James Price Point (JPP), also known as Walmadany, is a headland in the Kimberley region of Western Australia. It is 52 km north of Broome.

==History==
The location of James Price Point is on the traditional lands of the Jabirr Jabirr / Ngumbarl people, whose name for it is Walmadany.

James Price Point (also known as JPP) was probably named after James Price, Minister for Works in Western Australia, who died in May 1910. In 1909 a tour of north-west ports in was undertaken including Price, and the premier Sir Newton Moore.

==Dinosaur footprints==
The Aboriginal people recognise the fossilised footprints on the coast as being the footprints of Marella, the Emu Man, a creator being from the Dreamtime.

A 2016 study of the footprints by the University of Queensland confirmed they are the largest collection of dinosaur footprints in the world and contain the world's largest single print. Indications of 21 separate dinosaur species from the Cretaceous period have been identified.

==Browse LNG project==
James Price Point was the proposed location of the Browse LNG gas terminal. The controversial proposal by Woodside Petroleum and its joint venture partners Royal Dutch Shell, BP, Mitsubishi Corporation and PetroChina divided the Broome community. It was opposed by the Goolarabooloo community and conservation groups Environs Kimberley, The Wilderness Society, Australian Conservation Foundation, WWF-Australia, Sea Shepherd and local organisations — Broome Community No Gas Campaign and Save the Kimberley. The Australian Greens also pushed for the protection of James Price Point.
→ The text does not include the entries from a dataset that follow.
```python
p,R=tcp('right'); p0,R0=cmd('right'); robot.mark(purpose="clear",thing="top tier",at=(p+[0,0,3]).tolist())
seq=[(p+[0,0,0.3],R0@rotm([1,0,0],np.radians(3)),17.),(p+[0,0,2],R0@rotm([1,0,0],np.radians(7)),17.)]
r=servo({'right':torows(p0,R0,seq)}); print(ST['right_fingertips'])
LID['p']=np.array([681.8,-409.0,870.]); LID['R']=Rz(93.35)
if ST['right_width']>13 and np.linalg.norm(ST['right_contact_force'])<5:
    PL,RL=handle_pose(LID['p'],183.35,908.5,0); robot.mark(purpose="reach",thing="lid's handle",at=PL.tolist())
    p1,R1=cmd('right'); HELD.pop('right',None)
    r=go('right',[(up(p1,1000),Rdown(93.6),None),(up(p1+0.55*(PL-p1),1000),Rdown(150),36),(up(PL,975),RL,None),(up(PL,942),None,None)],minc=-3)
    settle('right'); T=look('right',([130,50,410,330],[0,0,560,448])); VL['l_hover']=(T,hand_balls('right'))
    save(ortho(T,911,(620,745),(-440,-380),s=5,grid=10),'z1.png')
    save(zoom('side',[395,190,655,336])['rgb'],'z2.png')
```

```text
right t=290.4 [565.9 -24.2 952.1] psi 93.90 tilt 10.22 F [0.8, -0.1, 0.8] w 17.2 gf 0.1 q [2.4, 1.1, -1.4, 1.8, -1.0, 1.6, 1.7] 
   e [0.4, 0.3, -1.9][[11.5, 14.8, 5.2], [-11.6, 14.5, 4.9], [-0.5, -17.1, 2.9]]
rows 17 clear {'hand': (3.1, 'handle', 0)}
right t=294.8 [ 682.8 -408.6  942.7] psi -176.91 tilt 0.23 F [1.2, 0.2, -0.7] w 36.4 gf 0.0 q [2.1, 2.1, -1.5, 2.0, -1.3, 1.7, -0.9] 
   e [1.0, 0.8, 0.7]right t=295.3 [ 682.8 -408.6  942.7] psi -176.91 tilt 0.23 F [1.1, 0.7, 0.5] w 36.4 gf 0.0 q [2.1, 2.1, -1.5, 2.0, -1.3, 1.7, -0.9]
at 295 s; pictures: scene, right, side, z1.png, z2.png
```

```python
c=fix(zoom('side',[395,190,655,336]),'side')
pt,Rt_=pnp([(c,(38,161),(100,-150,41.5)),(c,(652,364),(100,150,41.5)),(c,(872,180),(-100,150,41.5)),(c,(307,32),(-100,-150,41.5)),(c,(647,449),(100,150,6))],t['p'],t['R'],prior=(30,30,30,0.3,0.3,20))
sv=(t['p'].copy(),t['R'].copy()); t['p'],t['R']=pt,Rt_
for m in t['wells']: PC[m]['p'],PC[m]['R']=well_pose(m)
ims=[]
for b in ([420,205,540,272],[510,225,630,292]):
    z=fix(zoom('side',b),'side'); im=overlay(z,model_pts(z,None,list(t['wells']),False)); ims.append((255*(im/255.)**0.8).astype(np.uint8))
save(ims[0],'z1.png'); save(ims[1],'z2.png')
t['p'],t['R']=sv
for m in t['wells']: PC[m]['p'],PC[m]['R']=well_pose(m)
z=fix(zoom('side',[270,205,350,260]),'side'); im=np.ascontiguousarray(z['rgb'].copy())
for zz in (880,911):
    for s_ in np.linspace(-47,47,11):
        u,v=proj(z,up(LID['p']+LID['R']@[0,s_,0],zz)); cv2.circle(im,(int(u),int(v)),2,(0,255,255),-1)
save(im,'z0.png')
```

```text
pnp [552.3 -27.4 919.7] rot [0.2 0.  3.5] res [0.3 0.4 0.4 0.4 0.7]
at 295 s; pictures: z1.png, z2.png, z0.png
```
Support to protect the Kimberley coast was also provided by John Butler, Missy Higgins, Xavier Rudd, Jimmy Barnes, Rob Hirst, Paul Kelly, and The Pigram Brothers.

After 5 years of intense opposition, the Woodside joint venture abandoned the proposal

On 19 August 2013, the Supreme Court of Western Australia overruled Western Australian Environment Minister and the Western Australian Environmental Protection Authority's decision to recommend approval of the Browse LNG project at James Price Point after a legal challenge by Goolarabooloo custodian Richard Hunter and the Wilderness Society.